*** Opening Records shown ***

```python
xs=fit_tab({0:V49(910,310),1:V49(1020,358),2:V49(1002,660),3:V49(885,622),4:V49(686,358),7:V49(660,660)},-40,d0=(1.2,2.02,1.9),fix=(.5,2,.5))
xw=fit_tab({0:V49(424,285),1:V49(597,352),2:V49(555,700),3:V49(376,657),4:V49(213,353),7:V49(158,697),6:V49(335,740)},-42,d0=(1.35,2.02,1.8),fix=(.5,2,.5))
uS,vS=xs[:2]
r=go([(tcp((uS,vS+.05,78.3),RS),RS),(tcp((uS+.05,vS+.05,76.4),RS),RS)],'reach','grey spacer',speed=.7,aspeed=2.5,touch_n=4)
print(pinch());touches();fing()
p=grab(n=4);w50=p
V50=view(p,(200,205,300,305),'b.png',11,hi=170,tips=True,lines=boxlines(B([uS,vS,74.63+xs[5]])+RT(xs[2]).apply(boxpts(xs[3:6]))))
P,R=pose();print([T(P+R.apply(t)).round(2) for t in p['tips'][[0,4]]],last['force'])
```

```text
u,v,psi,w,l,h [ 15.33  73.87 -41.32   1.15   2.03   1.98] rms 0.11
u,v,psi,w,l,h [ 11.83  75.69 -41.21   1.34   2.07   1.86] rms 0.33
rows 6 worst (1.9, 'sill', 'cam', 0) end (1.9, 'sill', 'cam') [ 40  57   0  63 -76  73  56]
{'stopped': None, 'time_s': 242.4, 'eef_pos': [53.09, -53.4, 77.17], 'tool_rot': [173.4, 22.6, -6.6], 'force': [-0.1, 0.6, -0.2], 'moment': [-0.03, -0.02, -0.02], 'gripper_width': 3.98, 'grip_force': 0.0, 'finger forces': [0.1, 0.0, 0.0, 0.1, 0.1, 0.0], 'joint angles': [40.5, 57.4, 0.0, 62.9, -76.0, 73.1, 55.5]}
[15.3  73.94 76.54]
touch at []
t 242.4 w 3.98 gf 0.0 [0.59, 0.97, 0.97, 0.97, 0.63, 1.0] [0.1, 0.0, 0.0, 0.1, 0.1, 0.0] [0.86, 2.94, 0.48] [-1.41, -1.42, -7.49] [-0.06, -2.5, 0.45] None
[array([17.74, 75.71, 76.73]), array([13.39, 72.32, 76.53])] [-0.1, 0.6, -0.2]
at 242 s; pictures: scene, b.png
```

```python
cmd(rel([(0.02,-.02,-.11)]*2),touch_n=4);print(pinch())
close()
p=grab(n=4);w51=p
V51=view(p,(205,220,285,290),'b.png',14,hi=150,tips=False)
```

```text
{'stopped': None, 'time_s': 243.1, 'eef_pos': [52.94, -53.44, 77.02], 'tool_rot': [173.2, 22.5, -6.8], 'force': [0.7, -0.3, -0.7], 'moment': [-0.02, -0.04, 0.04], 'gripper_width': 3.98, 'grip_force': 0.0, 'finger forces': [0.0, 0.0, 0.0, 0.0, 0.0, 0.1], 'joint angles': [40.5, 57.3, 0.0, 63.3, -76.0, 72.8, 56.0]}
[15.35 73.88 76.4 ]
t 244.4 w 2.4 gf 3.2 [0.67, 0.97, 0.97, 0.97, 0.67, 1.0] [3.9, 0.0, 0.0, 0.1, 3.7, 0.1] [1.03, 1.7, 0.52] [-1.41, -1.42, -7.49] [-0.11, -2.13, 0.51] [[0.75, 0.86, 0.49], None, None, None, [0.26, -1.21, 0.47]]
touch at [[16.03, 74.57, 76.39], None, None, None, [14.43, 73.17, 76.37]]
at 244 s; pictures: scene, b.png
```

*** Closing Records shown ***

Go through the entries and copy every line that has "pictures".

at 242 s; pictures: scene, b.png
at 244 s; pictures: scene, b.png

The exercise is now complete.